On the other hand, there are characters to whom there are not assigned any explicit world views, but who nevertheless show solidarity and who act in a humane manner: Juno Boyle, Bessie Burgess and, especially, Minnie Powell. "Minnie, in particular, shows real independence of spirit and self-confidence. Although she has spent her life in the dreary tenements, she asks no one for help and is not afraid to make decisions".

From this it becomes clear that O'Casey's plays do not speak in favour of any theoretical conception, or philosophical or religious belief, but that they call for the supremacy of practice, of action. This interpretation of O'Casey's plays is very similar to one of Cicero's praecepta in "De officiis". Cicero also claims the supremacy of practice, when he defines the duties to be fulfilled by striving for truth: "Cuius (i.e. veri, ed.) studio a rebus gerendis abduci contra officium est; virtutis enim laus omnis in actione constitit". It does not matter that much whch philosophy one supports, but it is important to do the right thing at the right time.

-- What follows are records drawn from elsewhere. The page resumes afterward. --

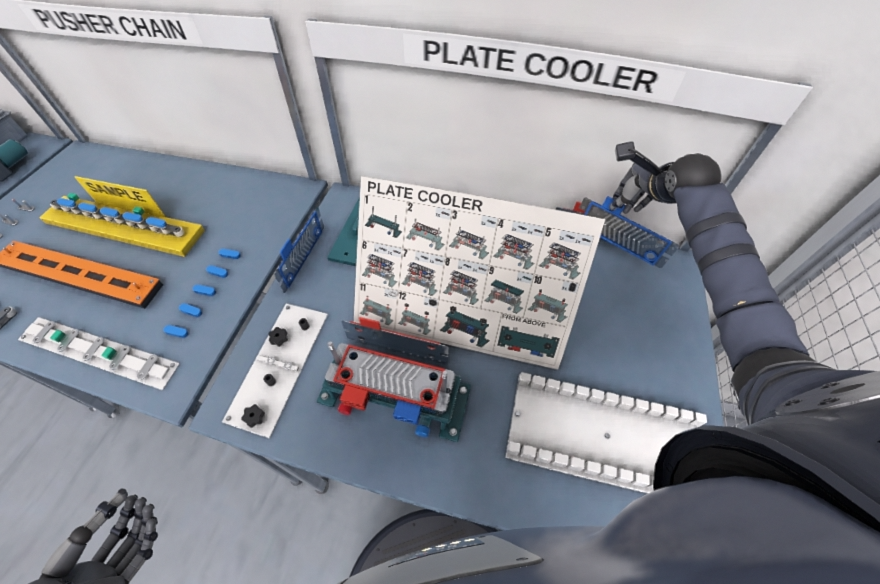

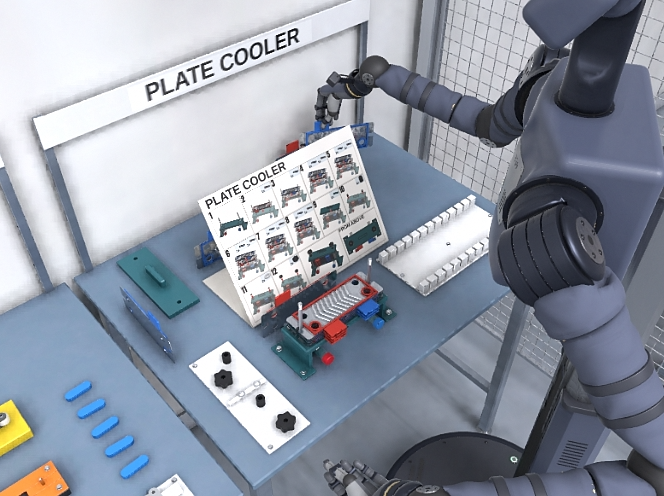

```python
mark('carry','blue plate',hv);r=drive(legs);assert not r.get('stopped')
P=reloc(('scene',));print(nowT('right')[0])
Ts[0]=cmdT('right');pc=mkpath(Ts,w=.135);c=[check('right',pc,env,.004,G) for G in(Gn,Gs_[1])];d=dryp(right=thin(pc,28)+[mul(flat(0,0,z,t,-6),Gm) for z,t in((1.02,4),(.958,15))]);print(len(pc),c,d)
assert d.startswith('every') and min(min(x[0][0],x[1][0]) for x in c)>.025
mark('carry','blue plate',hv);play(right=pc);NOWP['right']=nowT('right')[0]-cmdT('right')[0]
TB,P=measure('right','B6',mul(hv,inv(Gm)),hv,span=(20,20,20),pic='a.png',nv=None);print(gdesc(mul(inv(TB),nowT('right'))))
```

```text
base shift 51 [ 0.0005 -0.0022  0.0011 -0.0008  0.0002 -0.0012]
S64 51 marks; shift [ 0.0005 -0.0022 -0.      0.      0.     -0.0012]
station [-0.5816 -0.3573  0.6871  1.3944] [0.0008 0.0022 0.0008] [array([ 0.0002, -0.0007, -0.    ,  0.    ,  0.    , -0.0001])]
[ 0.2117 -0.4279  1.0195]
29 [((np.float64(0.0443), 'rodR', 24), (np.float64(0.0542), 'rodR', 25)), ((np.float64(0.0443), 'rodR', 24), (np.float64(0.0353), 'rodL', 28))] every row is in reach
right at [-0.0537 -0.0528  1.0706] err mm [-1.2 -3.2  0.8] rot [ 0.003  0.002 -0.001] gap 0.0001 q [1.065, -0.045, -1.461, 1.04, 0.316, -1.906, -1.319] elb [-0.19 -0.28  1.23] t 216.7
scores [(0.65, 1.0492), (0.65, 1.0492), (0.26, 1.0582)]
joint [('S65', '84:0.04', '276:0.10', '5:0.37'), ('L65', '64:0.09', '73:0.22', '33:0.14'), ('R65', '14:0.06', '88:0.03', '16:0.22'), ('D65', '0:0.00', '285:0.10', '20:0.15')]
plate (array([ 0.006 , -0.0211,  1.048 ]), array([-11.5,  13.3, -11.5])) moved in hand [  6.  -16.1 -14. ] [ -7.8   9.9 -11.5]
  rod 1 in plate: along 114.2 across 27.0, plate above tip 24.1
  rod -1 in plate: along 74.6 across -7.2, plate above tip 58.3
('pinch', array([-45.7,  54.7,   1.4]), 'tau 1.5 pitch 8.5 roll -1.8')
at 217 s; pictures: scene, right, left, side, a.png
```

But then, is it still justified to look for specific world views in Sean O'Casey's oeuvre, as I have done in chapter 2? The tendency I have found out in his plays fits well to a development in O'Casey's life: O'Casey hatte "sich seit dem Osteraufstand immer mehr vom politischen Tagesgeschehen abgewandt" und war "vom Kämpfer zum skeptischen Beobachter geworden". And this critical observer who presents the "Dublin Trilogy" "using a diversified cast of Irishmen as human reflectors without enunciating an explicit thesis" has obviously become convinced that intuitively right action is far more important than thousand intelligent words of philosophy, even if the best thing is action which stems from exhaustive consideration.

 

BIBLIOGRAPHY

 

Cicero, Marcus Tullius: De officiis (Stuttgart, 1975).

Goldstone, Herbert: In Search of Community. The Achievement of Sean O'Casey (Cork; Dublin, 1978).

O'Casey, Sean: Three Plays. Juno and the Paycock, The Shadow of a Gunman, The Plough and the Stars (London, 1980).

Rollins, Ronald Gene: Sean O'Casey's Drama. Verisimilitude and Vision (Alabama, 1979).

Simmons, James: Sean O'Casey (London, 1983).

Völker, Klaus: Irisches Theater II: Sean O'Casey (Velber bei Hannover, 1972).